Since the beginning of 2009, the United States has seen a number of major metropolitan dailies shuttered or drastically pruned after no buyers emerged, including The Rocky Mountain News, closed in February, and The Seattle Post-Intelligencer, reduced to a bare-bones internet operation.The San Francisco Chronicle narrowly averted closure when employees made steep concessions.

 In Detroit, both newspapers, The Detroit Free Press and The Detroit News, slashed home delivery to three days a week, while prodding readers to visit the newspapers' internet sites on other days. In Tucson, Arizona, the state's oldest newspaper, the Tucson Citizen, said it would cease publishing on March 21, 2009, when parent Gannett Company failed to find a buyer.

Monday December 19th, 2011. WALL STREET JOURNAL, New York Times Co. said it is in advanced discussions to sell 16 local newspapers that make up the company's Regional Media Group to Halifax Media Holdings LLC.

Besides the Sarasota Herald-Tribune, the regional media group includes the Lakeland Ledger, Gainesville Sun, the Ocala Star-Banner, the Winter Haven News Chief, the Santa Rosa (Calif.) Press-Democrat, the Wilmington (N.C.) Star News and other papers in California, Louisiana, Alabama and South Carolina.

The Times's Regional Media Group of 16 has a combined weekday circulation of over 400,000. The group's revenue in 2010 was $277 million. Craig Huber, a senior analyst at independent stock-research company Access 342, estimates the group could fetch up to $360 million, based on his estimate of the group's earnings.

Local papers like the ones in the regional group, (SARASOTA HERALD TRIBUNE) have been hit particularly hard by the advertising downturn because the cornerstone of their business, classified advertising, has mostly moved online. Advertising revenue in the group declined 9.7% to $36.8 million in the most recent quarter while total revenue in the group was down 7% to about $60 million.

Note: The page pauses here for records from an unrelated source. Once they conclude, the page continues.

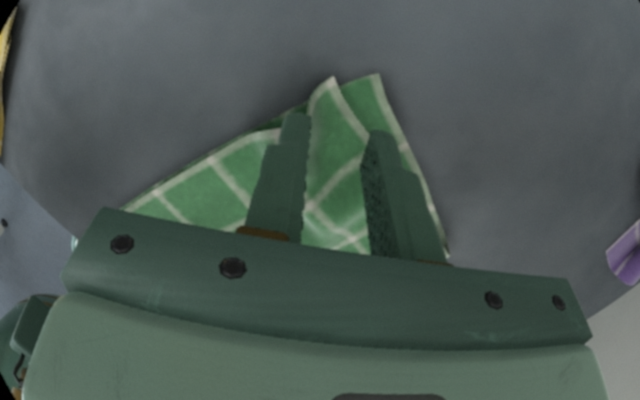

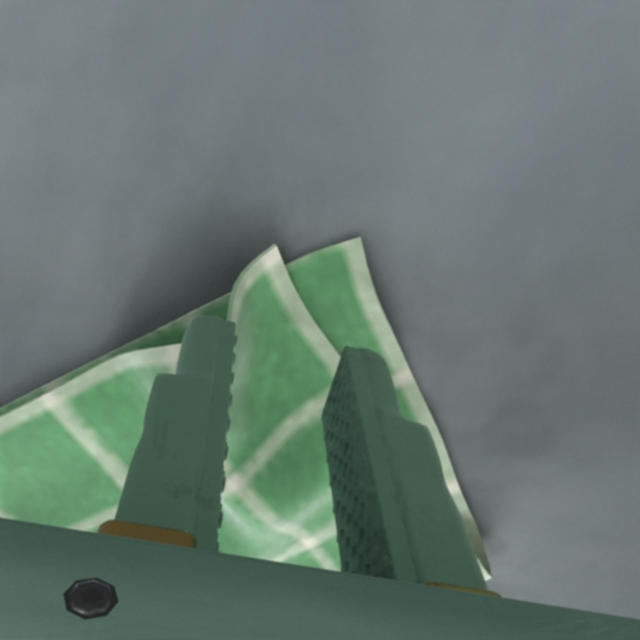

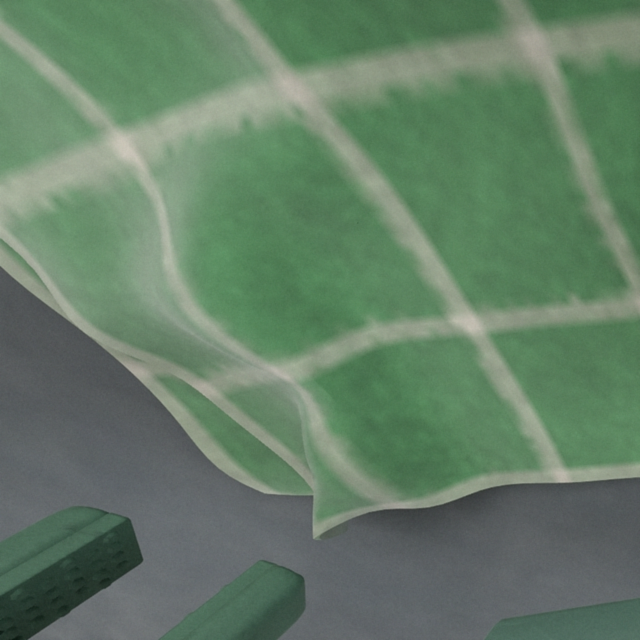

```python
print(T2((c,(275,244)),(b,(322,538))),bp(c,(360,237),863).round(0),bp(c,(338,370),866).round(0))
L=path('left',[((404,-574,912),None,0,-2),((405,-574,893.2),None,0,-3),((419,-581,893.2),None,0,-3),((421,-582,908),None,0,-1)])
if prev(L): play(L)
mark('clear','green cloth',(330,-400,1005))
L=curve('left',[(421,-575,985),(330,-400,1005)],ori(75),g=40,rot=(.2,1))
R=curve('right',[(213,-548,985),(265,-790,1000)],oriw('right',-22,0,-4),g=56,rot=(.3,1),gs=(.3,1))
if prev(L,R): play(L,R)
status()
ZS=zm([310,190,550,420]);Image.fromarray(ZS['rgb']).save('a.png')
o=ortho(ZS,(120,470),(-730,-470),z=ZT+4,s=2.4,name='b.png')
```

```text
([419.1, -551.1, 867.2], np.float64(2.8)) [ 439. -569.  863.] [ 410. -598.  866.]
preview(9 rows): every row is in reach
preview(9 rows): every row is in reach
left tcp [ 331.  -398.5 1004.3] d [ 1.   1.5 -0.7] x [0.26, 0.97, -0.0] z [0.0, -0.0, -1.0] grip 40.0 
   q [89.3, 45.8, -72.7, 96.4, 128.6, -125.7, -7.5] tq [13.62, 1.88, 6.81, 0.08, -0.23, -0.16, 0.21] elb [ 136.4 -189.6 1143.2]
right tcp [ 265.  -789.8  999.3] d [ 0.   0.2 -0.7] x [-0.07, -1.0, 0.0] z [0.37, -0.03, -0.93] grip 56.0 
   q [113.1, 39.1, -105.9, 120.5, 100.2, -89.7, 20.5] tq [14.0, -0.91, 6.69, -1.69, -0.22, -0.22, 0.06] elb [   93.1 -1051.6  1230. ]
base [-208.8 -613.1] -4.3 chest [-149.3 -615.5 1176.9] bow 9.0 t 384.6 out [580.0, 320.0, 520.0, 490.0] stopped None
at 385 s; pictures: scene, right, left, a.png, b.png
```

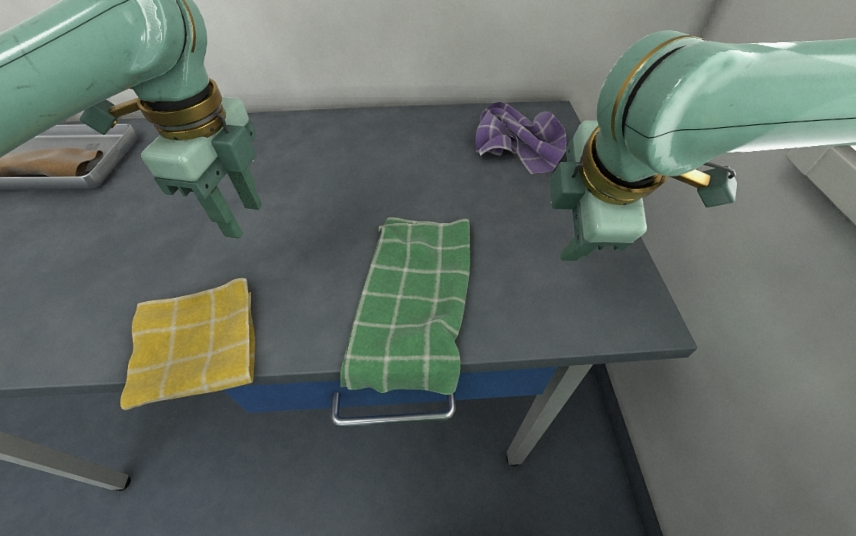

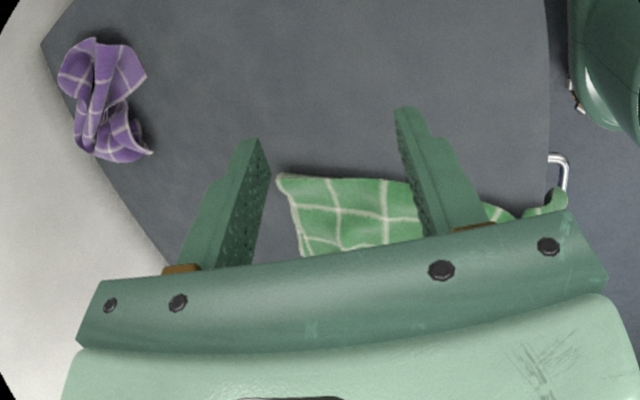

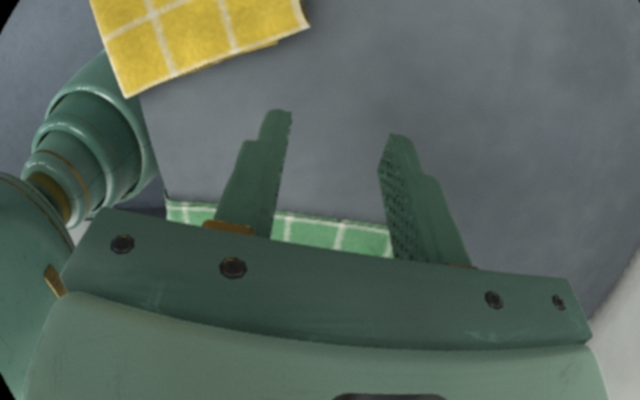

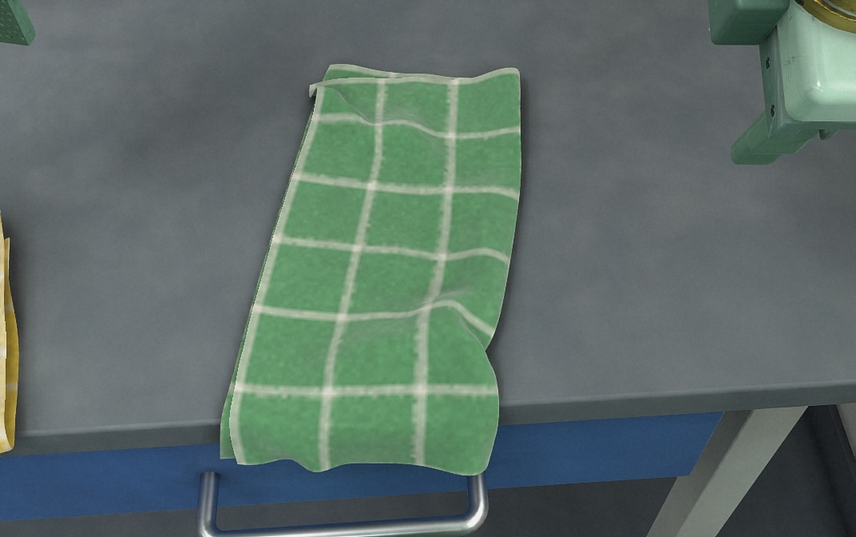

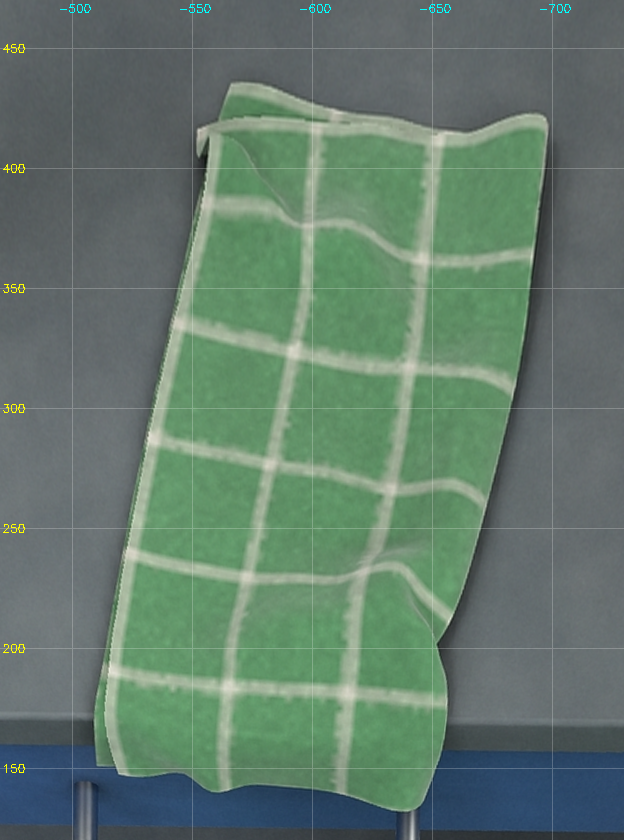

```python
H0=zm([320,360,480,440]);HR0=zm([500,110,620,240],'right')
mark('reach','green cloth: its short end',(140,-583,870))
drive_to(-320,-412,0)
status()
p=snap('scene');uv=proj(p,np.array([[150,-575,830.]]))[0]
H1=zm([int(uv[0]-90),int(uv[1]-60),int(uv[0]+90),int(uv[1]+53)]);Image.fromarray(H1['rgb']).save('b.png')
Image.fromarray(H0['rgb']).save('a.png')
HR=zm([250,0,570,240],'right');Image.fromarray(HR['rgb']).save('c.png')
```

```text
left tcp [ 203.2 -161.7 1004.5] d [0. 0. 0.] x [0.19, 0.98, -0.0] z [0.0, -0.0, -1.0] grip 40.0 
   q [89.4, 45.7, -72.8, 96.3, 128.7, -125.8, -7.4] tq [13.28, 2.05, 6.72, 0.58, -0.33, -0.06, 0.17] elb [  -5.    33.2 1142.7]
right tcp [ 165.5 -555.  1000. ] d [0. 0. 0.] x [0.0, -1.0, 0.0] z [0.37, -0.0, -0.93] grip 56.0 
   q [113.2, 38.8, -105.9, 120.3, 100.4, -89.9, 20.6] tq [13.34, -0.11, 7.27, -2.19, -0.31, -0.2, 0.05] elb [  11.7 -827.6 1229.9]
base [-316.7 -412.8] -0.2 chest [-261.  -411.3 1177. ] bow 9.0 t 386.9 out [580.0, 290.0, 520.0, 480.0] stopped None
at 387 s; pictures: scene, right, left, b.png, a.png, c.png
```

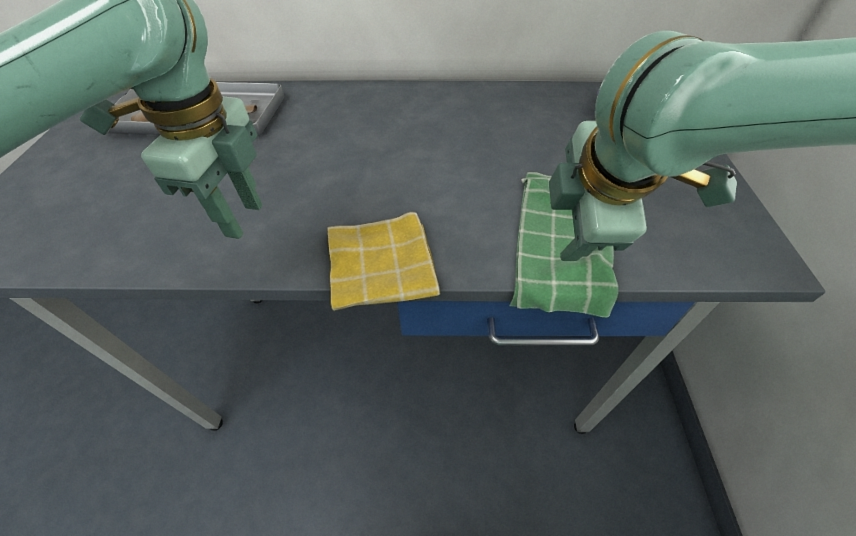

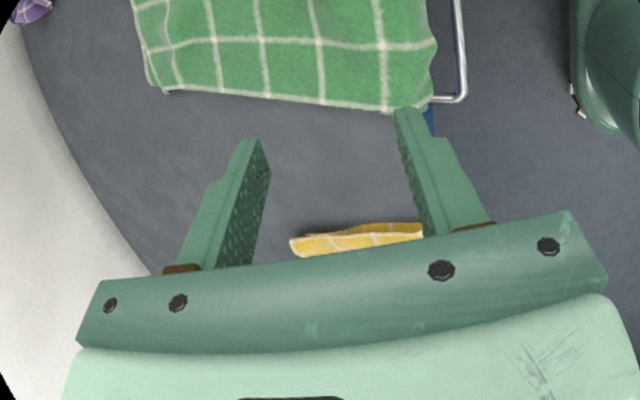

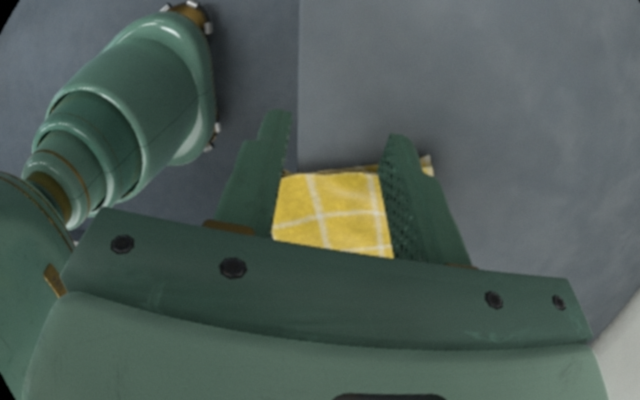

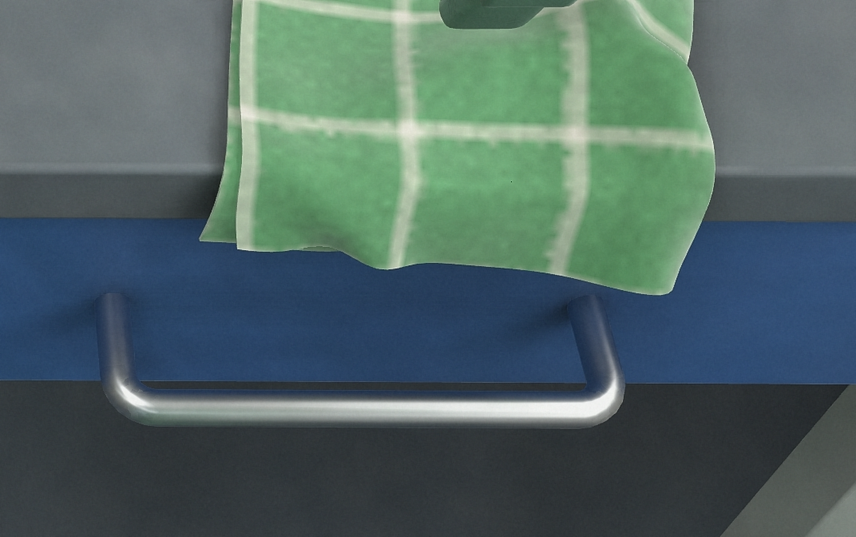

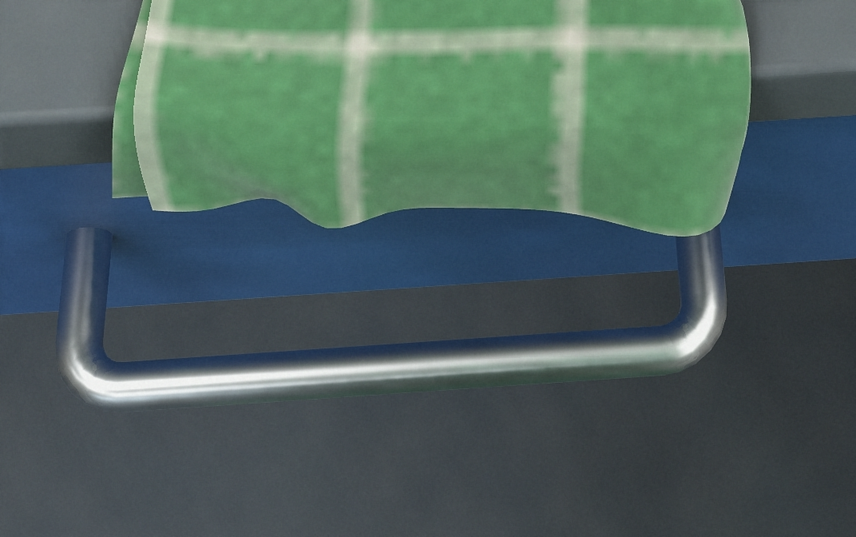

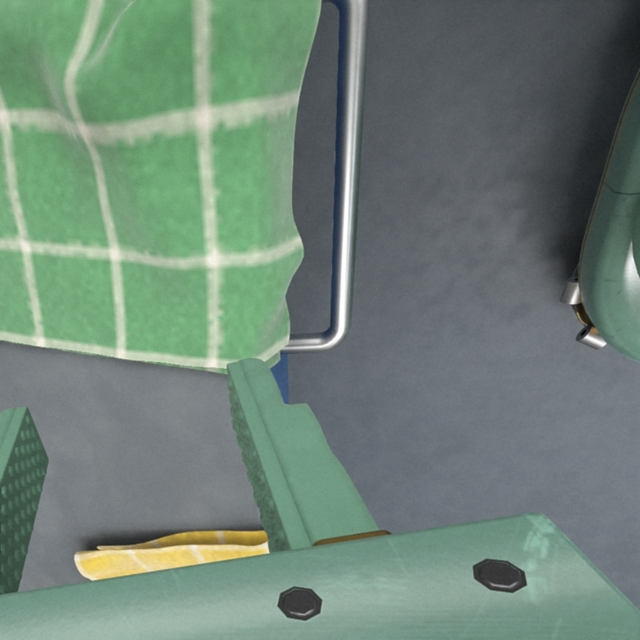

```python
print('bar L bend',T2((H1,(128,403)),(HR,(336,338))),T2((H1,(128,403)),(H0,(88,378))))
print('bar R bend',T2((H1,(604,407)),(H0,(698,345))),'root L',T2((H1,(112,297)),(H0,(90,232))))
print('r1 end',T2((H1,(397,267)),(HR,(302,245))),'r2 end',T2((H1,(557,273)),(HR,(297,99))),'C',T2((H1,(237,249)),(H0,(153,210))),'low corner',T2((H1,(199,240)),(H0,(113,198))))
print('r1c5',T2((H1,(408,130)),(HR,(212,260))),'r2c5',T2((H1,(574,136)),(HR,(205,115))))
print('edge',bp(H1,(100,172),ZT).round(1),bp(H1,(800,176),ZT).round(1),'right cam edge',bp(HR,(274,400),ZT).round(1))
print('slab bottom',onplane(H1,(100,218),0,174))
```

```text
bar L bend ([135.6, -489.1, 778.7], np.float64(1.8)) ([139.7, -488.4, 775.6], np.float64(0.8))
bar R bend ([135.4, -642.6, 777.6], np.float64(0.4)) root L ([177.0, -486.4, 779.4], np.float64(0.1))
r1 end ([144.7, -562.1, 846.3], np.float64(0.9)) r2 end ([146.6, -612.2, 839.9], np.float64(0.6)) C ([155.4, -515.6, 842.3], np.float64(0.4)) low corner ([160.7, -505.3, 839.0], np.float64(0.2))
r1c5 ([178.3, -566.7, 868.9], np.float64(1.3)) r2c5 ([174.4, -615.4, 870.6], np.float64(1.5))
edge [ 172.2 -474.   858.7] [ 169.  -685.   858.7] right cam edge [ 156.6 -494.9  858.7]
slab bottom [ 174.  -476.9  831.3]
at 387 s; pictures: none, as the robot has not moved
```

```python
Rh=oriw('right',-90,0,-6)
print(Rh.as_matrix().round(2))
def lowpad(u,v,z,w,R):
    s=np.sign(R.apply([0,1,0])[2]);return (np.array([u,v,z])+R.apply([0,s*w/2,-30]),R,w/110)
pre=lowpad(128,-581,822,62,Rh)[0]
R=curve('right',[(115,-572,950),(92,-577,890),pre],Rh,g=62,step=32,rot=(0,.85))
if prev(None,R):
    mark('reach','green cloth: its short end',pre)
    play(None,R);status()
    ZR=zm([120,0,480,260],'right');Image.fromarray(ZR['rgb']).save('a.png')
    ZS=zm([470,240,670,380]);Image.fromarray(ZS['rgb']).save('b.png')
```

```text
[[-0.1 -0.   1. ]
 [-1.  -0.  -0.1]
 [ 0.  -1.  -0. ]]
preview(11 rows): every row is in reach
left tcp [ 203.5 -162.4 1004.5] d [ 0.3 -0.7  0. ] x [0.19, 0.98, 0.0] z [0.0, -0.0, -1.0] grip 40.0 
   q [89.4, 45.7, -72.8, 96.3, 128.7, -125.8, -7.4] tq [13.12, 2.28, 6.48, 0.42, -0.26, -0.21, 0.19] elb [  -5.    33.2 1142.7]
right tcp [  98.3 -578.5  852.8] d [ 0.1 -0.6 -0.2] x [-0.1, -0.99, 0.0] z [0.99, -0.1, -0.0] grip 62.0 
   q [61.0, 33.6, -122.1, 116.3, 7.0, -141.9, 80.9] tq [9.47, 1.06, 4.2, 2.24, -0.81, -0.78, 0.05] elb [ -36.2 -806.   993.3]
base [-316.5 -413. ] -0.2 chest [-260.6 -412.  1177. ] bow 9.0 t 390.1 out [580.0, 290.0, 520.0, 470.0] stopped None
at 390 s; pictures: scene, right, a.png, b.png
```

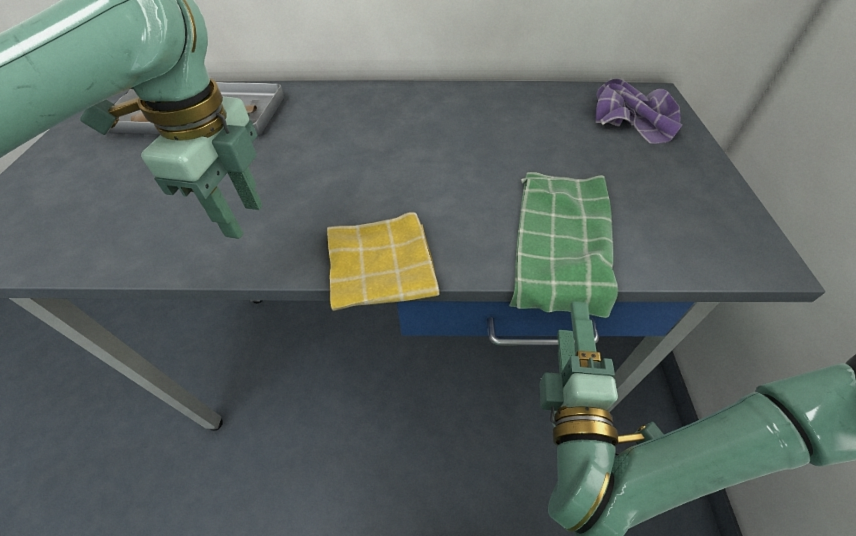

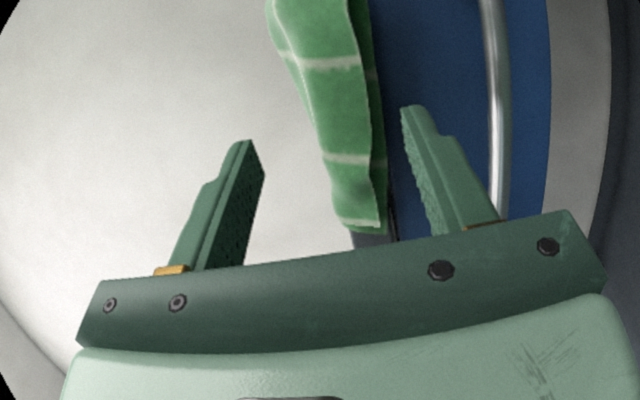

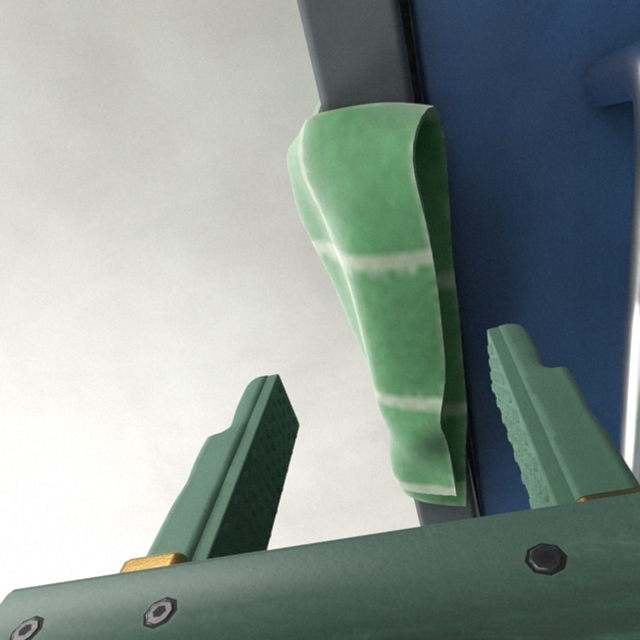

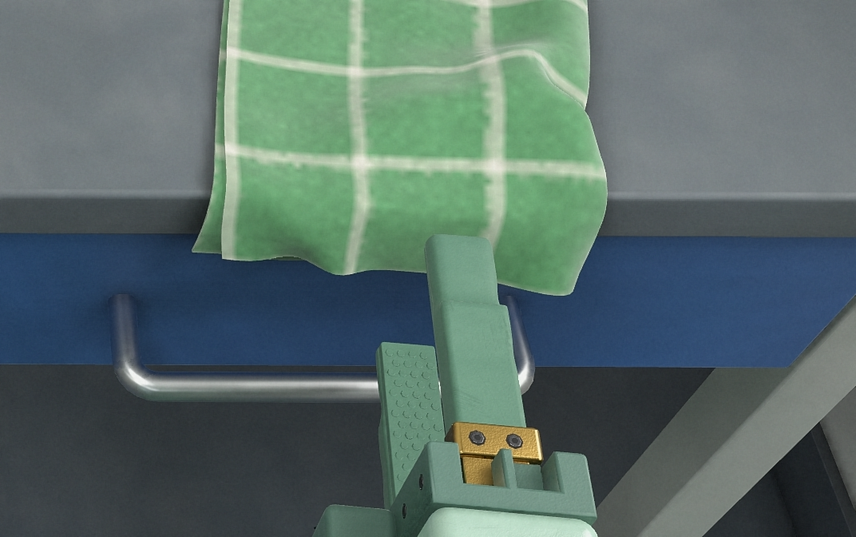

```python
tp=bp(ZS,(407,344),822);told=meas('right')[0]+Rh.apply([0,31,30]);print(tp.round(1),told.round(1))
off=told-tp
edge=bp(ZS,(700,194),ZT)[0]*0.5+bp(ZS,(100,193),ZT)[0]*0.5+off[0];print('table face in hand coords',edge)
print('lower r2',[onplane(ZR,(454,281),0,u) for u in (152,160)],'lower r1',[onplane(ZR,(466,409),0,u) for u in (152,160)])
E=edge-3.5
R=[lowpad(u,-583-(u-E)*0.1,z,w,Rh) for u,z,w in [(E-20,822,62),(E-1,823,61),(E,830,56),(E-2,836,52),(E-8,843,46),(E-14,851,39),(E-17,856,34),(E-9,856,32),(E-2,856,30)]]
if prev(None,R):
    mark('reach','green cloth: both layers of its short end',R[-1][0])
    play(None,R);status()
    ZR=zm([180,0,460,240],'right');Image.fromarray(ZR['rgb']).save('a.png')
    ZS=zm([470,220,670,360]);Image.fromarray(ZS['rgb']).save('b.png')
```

In the second quarter, Times Co. recorded a $161.3 million non-cash charge primarily related to a write-down of assets in the group.  Over the last few years, Times Co. has sold assets and made other aggressive moves to relieve mounting financial pressure as revenue declines throughout the company threatened its ability to pay down debt. The company sold all or parts of various assets including its headquarters building and its stake in the holding company of the Boston Red Sox. It also borrowed $250 million from Mexican billionaire Carlos Slim.

Of the latest sale, Mr. Huber said, "They're doing it because they're just trying to sell off assets to become even more solvent. All the company cares about at the end of the day is keeping afloat the flagship New York Times newspaper for the long-term. Everything else in my opinion could be and would be put up for sale."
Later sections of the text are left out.